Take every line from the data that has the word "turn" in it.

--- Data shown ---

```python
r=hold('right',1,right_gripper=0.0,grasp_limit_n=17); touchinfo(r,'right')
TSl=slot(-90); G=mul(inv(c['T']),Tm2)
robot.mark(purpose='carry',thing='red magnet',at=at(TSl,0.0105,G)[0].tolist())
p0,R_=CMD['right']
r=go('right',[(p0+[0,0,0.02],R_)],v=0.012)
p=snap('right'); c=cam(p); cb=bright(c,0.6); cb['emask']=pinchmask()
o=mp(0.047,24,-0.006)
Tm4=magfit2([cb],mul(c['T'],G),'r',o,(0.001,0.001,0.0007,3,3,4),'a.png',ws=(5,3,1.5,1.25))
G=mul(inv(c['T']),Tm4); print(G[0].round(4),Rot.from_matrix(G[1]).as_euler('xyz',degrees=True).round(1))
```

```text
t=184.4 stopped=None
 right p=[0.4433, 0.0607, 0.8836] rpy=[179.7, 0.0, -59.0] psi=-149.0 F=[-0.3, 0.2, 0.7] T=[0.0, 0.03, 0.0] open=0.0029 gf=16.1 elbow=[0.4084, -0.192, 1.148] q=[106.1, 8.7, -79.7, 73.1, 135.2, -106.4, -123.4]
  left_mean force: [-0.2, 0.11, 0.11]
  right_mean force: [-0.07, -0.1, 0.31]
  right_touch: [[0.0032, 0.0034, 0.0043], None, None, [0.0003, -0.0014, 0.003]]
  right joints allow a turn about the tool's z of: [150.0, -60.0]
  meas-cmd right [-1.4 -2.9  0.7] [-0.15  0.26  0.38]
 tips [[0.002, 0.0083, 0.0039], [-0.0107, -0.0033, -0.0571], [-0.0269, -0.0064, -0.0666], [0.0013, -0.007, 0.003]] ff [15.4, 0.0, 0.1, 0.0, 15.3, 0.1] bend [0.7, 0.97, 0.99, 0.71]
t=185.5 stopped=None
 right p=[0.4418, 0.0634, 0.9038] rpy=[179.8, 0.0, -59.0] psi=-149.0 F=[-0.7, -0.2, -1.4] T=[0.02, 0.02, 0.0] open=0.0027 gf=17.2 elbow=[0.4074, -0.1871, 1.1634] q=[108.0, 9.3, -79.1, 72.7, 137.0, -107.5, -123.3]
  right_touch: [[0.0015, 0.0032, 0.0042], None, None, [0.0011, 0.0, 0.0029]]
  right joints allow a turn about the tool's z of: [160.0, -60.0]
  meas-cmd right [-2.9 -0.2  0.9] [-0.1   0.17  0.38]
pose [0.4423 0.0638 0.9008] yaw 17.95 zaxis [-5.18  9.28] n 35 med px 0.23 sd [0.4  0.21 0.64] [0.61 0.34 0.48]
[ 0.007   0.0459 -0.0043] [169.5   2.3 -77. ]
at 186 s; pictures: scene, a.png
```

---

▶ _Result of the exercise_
  right joints allow a turn about the tool's z of: [150.0, -60.0]
  right joints allow a turn about the tool's z of: [160.0, -60.0]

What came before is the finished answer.